The rain has been continuing for about six days in a row now. Being basically stuck, with my toes freezing and everything I own being damp, I started dreaming about an escape from the rainy season. Even though I love the lushness that the rain brings, and the new fresh green popping out to contrast the old, I am craving to be somewhere dry and warm. And then it hit me – I am going to leave in nine days, but only to move towards another kind of monsoon season. Towards northern India. And i need to prepare for it.
So the time has come. For me to start preparing for my 200-hour yoga teacher training that will start exactly ten days from now in India. I got an e-mail with the list of students in my training, and some of the girls made a Facebook group in which I joined. Only after reading a post about what people are going to bring with them, I started wondering if I should prepare myself somehow.
I feel like i should prepare to prepare
I started googling and reading blog posts on how to do the preparing. I would need to bring at least 5 or 6 sports bras, same amount of pants and shirts for yoga. I would need casual wear for chilling out and also appropriate clothing for getting out of the actual school. And not to forget all the snacks. Protein bars, peanut butter, good coffee and my favorite comfort tea. Protein powder, magnesium and iron supplements. Plus of course all the medicines in case of getting the famous Delhi belly. And still, half of the guides said; “pack everything you need and remove half of it”.

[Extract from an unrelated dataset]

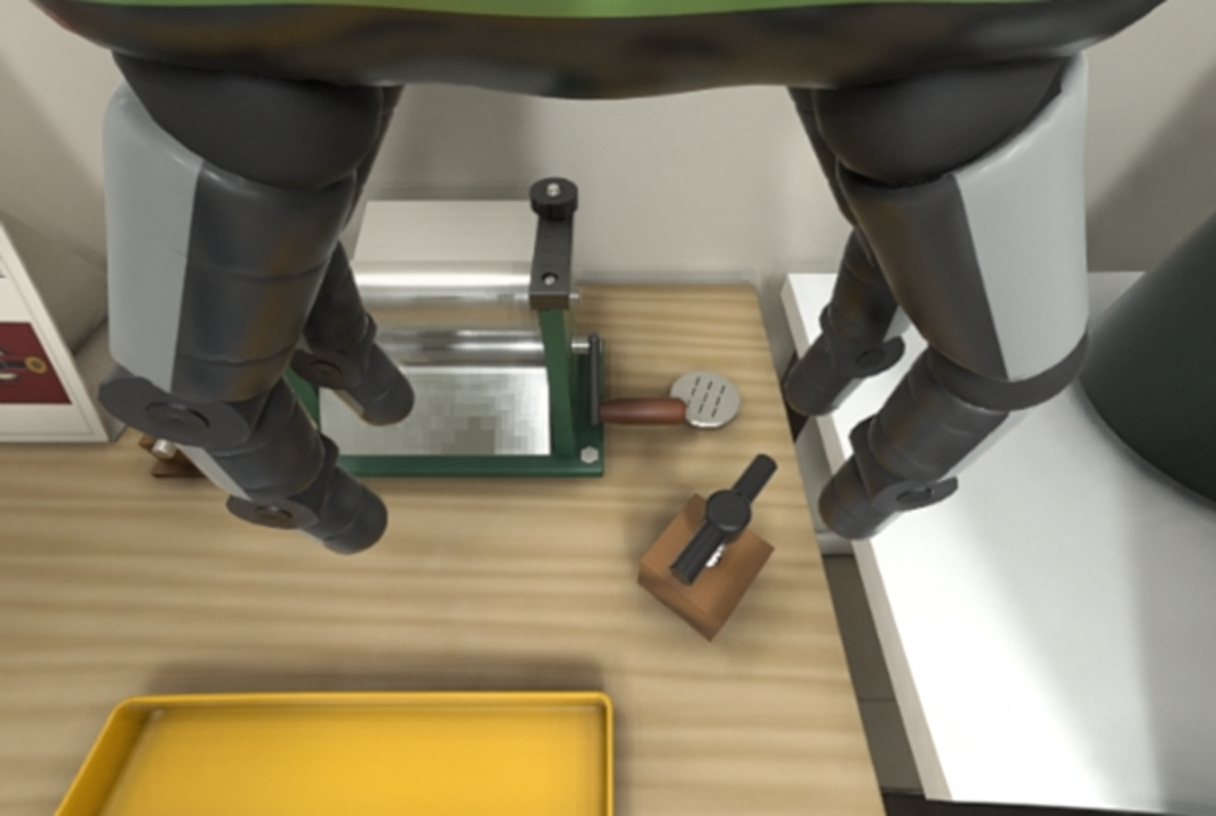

I got so confused on what to take with me. I have less than half of the recommended clothing, not to talk about the ability to buy nice vegan protein bars and snacks to take. My backpack of 30 liters would probably fill up on only on the recommended supplements. I know I am able to buy so much amazing fruits and I will probably find a lot to snack on in India, but oh the worry of getting hungry and tired! All I can think is “if all these blog posts say this, how can they be wrong? I will probably get hungry and tired and I will be weak and malnourished and get sick and I will not have enough to eat and all my gear will be dirty in two days and I am not prepared enough!”
The line between preparing and overthinking
And then I went on to read how to prepare mentally. Until the point of extreme anxiety and worry. How am I ever going to be able to keep sample classes for experienced people? How am I ever going to remember left from right and guide a class of people? I haven’t even talked in front of people in years – probably last time was over ten years ago at school. They will probably all laugh at me. I will mess up my words, I will not be able to give people what they expect from me, I will not be able to handle the feedback, I will probably freak out and cry alone in my room at night.
All the preparation guides helped me to do nothing but worry. After closing another guide and opening the next, I thought “maybe after reading this one I will be ready”. But no. I will never be ready. I am scared.
Actually no, I am not scared – I am terrified. I am terrified of going alone to a country i never been before, and for the country to be India. I am terrified of facing my fears. Terrified of how will i succeed. I’m terrified of criticism. I’m terrified of making mistakes. And to put myself out there, to do a month of intense training where I will have to literally face so many things that are so hard for many people, including me. Speaking in front of people, showing people my weaknesses. I need to let go of my pride and my expectations and my ego. I will need to be prepared to go unprepared. Because even after reading so many “what to expect” guides, I have no idea what to expect.
So I will try to expect nothing. For the next nine days, I am going to breathe and open my heart. I want to go with no expectations, with no pride, ready to make mistakes and be vulnerable. All the guides in the world will not prepare me to face the mental challenges I am going to be facing in ten days. And for the physical challenges, I will trust the instinct that tells me I can handle it. And the instinct that tells me to eat a lot of local bananas.
I am not ready and i probably wont be ready in nine days. But i can’t wait for the day I would be ready, I probably never will be. Wish me luck, please. And courage, and strength, and anything i will need for the month of July.